Last year, a client called me in a panic at 11 PM. Their hosting provider had experienced catastrophic hardware failure, and the backup system—which they'd been meaning to upgrade for six months—had failed alongside the primary storage. Four years of content, customer data, and custom development work: gone. They weren't alone. The same hardware failure affected dozens of customers on that server cluster.
That call cost them thousands in emergency recovery services, and we only recovered about 60% of their data. The 40% that was lost included two years of customer transaction records that were legally required to be retained. Don't let this be you.
The 3-2-1 Backup Strategy
The industry-standard backup strategy is called 3-2-1: three copies of your data, on two different types of storage media, with one copy stored offsite. This isn't arbitrary—it's a framework that addresses the most common failure scenarios.
Your primary website is copy one. Your first backup (on the same server, but separate disk) is copy two. Your offsite backup (cloud storage, a different data center, or even an external drive at your office) is copy three. If the server's disk fails, you have copy two. If the entire server room burns down, you have copy three.
What Exactly Needs to Be Backed Up
Most people think "files," but a complete website backup includes several distinct components:
Database. For WordPress, WooCommerce, or any database-driven application, your database contains users, posts, comments, orders—essentially all your dynamic content. Database backups should be taken more frequently than file backups since content changes more often.
Files. Everything in your public_html or www directory. Uploaded images, theme files, plugin code, custom scripts. For most sites, these change less frequently than the database, but they still need regular backup.

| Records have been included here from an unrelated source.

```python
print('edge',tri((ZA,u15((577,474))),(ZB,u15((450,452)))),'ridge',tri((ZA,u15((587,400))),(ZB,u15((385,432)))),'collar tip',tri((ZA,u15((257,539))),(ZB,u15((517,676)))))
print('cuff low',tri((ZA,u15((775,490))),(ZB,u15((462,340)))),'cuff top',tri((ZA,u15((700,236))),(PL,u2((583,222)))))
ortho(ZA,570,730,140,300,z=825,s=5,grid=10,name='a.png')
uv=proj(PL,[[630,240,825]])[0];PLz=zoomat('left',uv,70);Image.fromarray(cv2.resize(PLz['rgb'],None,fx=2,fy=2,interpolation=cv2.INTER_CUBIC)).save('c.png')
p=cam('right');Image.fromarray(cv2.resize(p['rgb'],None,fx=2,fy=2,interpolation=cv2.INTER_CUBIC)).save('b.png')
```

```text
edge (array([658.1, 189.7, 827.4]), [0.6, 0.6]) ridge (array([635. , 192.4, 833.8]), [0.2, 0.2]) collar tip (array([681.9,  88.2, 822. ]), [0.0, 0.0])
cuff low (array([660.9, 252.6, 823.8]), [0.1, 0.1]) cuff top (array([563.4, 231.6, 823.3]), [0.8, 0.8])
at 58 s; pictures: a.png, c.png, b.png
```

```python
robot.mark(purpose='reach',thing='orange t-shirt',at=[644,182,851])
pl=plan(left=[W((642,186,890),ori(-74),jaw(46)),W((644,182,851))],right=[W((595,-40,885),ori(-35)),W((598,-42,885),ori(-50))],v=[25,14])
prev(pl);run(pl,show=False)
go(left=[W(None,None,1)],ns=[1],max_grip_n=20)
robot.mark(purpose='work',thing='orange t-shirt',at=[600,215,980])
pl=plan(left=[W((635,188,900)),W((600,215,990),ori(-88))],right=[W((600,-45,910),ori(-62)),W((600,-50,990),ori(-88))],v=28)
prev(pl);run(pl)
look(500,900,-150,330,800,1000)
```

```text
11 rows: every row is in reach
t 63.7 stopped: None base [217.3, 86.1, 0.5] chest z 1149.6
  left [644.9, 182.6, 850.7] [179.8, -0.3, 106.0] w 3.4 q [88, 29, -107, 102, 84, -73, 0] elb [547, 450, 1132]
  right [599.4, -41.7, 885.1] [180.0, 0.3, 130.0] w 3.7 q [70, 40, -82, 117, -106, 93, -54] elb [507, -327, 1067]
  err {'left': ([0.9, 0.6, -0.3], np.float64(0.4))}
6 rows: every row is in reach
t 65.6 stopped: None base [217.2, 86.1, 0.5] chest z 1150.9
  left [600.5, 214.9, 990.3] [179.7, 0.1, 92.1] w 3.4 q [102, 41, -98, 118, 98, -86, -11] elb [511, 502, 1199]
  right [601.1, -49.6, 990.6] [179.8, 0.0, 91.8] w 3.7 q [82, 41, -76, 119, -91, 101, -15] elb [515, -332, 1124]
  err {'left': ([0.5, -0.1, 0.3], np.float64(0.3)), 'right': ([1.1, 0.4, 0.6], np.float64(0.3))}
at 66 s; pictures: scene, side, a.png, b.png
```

Configuration files. Your .htaccess, wp-config.php, nginx.conf, or similar configuration files contain settings that took time to get right. These rarely change, but losing them means rebuilding your configuration from scratch.
Email. If email is hosted on your web server (rather than a dedicated email provider like Google Workspace or Microsoft 365), it needs to be included in backups. Many hosts separate email storage from web hosting storage—make sure you know where your email actually lives.
Backup Frequency: Finding the Right Schedule
Backup frequency depends on how much data you can afford to lose. If you publish four blog posts per day, daily backups mean losing up to 24 hours of content. Hourly backups reduce that to one hour. The question is: what's the cost of that potential loss versus the cost of more frequent backups?
For most sites, daily database backups and weekly full backups hit a good balance. For e-commerce or sites with user-generated content, I recommend at least hourly database backups and daily full backups. The storage cost difference is minimal compared to the potential data loss.
Testing Your Backups
Here's the step most people skip: testing your backups. I've seen it too many times—someone has backups running for years, then they need to restore, and the backup file is corrupted. Or the backup process runs but produces an empty archive because a file was locked. Or the backup was working fine until a software update changed the database schema and now the backup script errors out silently.
At minimum, do quarterly restore tests. Pick a random date from two weeks ago, attempt a restore to a staging environment, and verify you can actually access your content. Document the steps so if you ever need to restore under pressure, you have a checklist rather than improvising.
Hosting-Provided Backups: What to Know
Most hosts offer some form of backup system. These are better than nothing, but don't rely on them as your only backup. Hosting backups are typically: limited in retention (often just 7-14 days), not guaranteed (hosts can suspend or delete backups at any time), and focused on server-level recovery (restoring your entire server, not individual sites).
Read your host's backup SLA carefully. "We perform daily backups" might mean they create backups, not that they guarantee they're restorable. "Backups are kept for 30 days" might mean on tape in a warehouse somewhere, not available for quick restoration. When your site goes down at 2 AM on a Friday, "we can restore from backup" isn't comforting if the backup process takes three days to complete.
Offsite and Cloud Backup Solutions
For critical sites, I use a combination approach: the host's native backups for convenience, plus a third-party cloud backup service for redundancy. Services like CodeGuard (for WordPress), ManageWP Backup, or duplicator-based WordPress backups to S3 or Backblaze B2 give you independent, tested backups that survive host-level failures.
The cost is minimal—cloud backup services typically run $5-20/month for small sites. Compare that to a single data loss incident. For business sites, the ROI calculation is obvious.
Disaster Recovery Planning
Backups are only half of the equation. You need a disaster recovery plan: the documented steps for restoring service when something goes wrong. This should include who to call (host support, your developer, your backup service), what systems need to be restored in what order, and what communication needs to go out to users while you're resolving the issue.
For client sites, I document the recovery plan and store it outside the hosting environment—typically in their project management system or a shared document folder. When disaster strikes at midnight, you don't want to be searching your email for the host's support number.